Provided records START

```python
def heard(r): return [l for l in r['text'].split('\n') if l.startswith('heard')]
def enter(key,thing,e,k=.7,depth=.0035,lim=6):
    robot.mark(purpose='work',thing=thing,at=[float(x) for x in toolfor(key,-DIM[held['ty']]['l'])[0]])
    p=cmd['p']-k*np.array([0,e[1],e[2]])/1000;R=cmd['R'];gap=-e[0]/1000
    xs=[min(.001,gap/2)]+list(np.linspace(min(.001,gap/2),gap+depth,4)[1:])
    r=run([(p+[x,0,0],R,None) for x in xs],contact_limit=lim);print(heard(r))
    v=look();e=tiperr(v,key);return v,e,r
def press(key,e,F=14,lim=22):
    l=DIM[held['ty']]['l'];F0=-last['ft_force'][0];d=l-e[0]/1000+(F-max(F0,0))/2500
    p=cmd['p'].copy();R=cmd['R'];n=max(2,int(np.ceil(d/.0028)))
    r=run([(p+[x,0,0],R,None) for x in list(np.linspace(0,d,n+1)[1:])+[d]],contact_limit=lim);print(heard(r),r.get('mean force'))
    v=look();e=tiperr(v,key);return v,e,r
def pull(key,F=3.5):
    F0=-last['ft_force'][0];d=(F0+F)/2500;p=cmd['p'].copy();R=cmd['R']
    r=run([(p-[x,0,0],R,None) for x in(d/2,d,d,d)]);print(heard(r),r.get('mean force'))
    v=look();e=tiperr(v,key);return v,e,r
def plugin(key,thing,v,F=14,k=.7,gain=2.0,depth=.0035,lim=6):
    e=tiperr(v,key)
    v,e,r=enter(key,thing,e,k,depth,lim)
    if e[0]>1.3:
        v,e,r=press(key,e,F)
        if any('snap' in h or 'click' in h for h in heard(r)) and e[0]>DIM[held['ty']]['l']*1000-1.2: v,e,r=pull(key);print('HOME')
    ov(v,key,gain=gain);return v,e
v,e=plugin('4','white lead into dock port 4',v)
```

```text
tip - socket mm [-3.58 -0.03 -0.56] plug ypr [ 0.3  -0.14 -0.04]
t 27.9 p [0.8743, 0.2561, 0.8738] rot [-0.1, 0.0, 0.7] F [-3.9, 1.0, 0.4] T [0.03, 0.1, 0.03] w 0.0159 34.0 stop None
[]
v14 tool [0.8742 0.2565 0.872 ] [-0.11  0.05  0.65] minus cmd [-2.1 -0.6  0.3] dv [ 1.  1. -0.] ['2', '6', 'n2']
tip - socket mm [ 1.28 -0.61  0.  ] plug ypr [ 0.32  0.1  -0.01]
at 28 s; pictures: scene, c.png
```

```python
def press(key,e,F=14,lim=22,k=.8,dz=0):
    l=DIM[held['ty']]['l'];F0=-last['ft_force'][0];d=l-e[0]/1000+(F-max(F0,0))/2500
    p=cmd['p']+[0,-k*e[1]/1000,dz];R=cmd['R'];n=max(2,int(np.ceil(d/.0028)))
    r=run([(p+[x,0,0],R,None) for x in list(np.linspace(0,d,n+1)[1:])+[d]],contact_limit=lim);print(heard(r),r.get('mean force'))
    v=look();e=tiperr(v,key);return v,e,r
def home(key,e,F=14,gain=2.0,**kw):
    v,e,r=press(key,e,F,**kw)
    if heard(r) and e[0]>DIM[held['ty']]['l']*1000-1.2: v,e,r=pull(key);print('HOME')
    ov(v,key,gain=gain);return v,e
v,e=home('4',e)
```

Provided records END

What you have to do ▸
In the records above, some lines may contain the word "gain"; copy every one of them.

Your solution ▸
def plugin(key,thing,v,F=14,k=.7,gain=2.0,depth=.0035,lim=6):
    ov(v,key,gain=gain);return v,e
def home(key,e,F=14,gain=2.0,**kw):
    ov(v,key,gain=gain);return v,e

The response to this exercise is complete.